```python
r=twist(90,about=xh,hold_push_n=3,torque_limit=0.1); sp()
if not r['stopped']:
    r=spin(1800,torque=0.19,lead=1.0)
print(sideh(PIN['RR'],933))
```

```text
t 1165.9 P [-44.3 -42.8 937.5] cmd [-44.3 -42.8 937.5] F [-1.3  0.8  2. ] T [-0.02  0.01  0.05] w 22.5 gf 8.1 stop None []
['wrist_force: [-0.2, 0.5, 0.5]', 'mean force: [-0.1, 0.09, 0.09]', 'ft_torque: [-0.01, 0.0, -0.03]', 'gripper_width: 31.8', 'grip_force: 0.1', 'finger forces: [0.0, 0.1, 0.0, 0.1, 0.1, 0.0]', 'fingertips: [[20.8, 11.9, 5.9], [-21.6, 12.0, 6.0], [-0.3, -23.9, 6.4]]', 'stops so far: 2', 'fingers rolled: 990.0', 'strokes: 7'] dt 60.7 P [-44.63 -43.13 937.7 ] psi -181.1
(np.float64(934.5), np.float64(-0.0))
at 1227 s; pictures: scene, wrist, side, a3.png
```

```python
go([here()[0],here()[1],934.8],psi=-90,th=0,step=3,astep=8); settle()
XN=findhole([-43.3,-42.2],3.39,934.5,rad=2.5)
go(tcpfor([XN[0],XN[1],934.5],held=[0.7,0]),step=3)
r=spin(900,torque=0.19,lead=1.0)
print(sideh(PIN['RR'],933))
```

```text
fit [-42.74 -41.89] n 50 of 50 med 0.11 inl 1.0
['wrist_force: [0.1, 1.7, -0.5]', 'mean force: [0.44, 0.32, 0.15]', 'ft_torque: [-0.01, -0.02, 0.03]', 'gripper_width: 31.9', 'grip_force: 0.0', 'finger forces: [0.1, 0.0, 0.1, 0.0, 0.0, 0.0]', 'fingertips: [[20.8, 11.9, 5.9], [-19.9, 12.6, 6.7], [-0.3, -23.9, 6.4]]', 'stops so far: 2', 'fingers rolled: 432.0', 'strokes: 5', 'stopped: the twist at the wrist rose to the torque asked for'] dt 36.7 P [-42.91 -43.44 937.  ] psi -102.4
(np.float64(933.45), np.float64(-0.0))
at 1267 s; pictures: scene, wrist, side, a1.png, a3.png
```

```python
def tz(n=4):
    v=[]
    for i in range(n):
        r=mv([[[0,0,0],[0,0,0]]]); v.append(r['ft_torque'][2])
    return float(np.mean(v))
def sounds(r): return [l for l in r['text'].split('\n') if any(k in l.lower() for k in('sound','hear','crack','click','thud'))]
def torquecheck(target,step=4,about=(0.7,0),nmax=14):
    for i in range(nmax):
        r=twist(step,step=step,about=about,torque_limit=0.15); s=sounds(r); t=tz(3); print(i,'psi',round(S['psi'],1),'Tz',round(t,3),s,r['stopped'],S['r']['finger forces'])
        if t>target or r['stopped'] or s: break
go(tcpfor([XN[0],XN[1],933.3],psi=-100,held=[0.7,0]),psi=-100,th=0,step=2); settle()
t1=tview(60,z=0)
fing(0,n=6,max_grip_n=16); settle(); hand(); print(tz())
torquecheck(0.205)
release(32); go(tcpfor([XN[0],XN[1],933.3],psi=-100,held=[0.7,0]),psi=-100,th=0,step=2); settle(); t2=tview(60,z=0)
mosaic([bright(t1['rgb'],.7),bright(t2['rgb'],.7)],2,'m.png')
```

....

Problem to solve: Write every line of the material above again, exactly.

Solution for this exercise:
```python
r=twist(90,about=xh,hold_push_n=3,torque_limit=0.1); sp()
if not r['stopped']:
    r=spin(1800,torque=0.19,lead=1.0)
print(sideh(PIN['RR'],933))
```

```text
t 1165.9 P [-44.3 -42.8 937.5] cmd [-44.3 -42.8 937.5] F [-1.3  0.8  2. ] T [-0.02  0.01  0.05] w 22.5 gf 8.1 stop None []
['wrist_force: [-0.2, 0.5, 0.5]', 'mean force: [-0.1, 0.09, 0.09]', 'ft_torque: [-0.01, 0.0, -0.03]', 'gripper_width: 31.8', 'grip_force: 0.1', 'finger forces: [0.0, 0.1, 0.0, 0.1, 0.1, 0.0]', 'fingertips: [[20.8, 11.9, 5.9], [-21.6, 12.0, 6.0], [-0.3, -23.9, 6.4]]', 'stops so far: 2', 'fingers rolled: 990.0', 'strokes: 7'] dt 60.7 P [-44.63 -43.13 937.7 ] psi -181.1
(np.float64(934.5), np.float64(-0.0))
at 1227 s; pictures: scene, wrist, side, a3.png
```

```python
go([here()[0],here()[1],934.8],psi=-90,th=0,step=3,astep=8); settle()
XN=findhole([-43.3,-42.2],3.39,934.5,rad=2.5)
go(tcpfor([XN[0],XN[1],934.5],held=[0.7,0]),step=3)
r=spin(900,torque=0.19,lead=1.0)
print(sideh(PIN['RR'],933))
```

```text
fit [-42.74 -41.89] n 50 of 50 med 0.11 inl 1.0
['wrist_force: [0.1, 1.7, -0.5]', 'mean force: [0.44, 0.32, 0.15]', 'ft_torque: [-0.01, -0.02, 0.03]', 'gripper_width: 31.9', 'grip_force: 0.0', 'finger forces: [0.1, 0.0, 0.1, 0.0, 0.0, 0.0]', 'fingertips: [[20.8, 11.9, 5.9], [-19.9, 12.6, 6.7], [-0.3, -23.9, 6.4]]', 'stops so far: 2', 'fingers rolled: 432.0', 'strokes: 5', 'stopped: the twist at the wrist rose to the torque asked for'] dt 36.7 P [-42.91 -43.44 937.  ] psi -102.4
(np.float64(933.45), np.float64(-0.0))
at 1267 s; pictures: scene, wrist, side, a1.png, a3.png
```

```python
def tz(n=4):
    v=[]
    for i in range(n):
        r=mv([[[0,0,0],[0,0,0]]]); v.append(r['ft_torque'][2])
    return float(np.mean(v))
def sounds(r): return [l for l in r['text'].split('\n') if any(k in l.lower() for k in('sound','hear','crack','click','thud'))]
def torquecheck(target,step=4,about=(0.7,0),nmax=14):
    for i in range(nmax):
        r=twist(step,step=step,about=about,torque_limit=0.15); s=sounds(r); t=tz(3); print(i,'psi',round(S['psi'],1),'Tz',round(t,3),s,r['stopped'],S['r']['finger forces'])
        if t>target or r['stopped'] or s: break
go(tcpfor([XN[0],XN[1],933.3],psi=-100,held=[0.7,0]),psi=-100,th=0,step=2); settle()
t1=tview(60,z=0)
fing(0,n=6,max_grip_n=16); settle(); hand(); print(tz())
torquecheck(0.205)
release(32); go(tcpfor([XN[0],XN[1],933.3],psi=-100,held=[0.7,0]),psi=-100,th=0,step=2); settle(); t2=tview(60,z=0)
mosaic([bright(t1['rgb'],.7),bright(t2['rgb'],.7)],2,'m.png')
```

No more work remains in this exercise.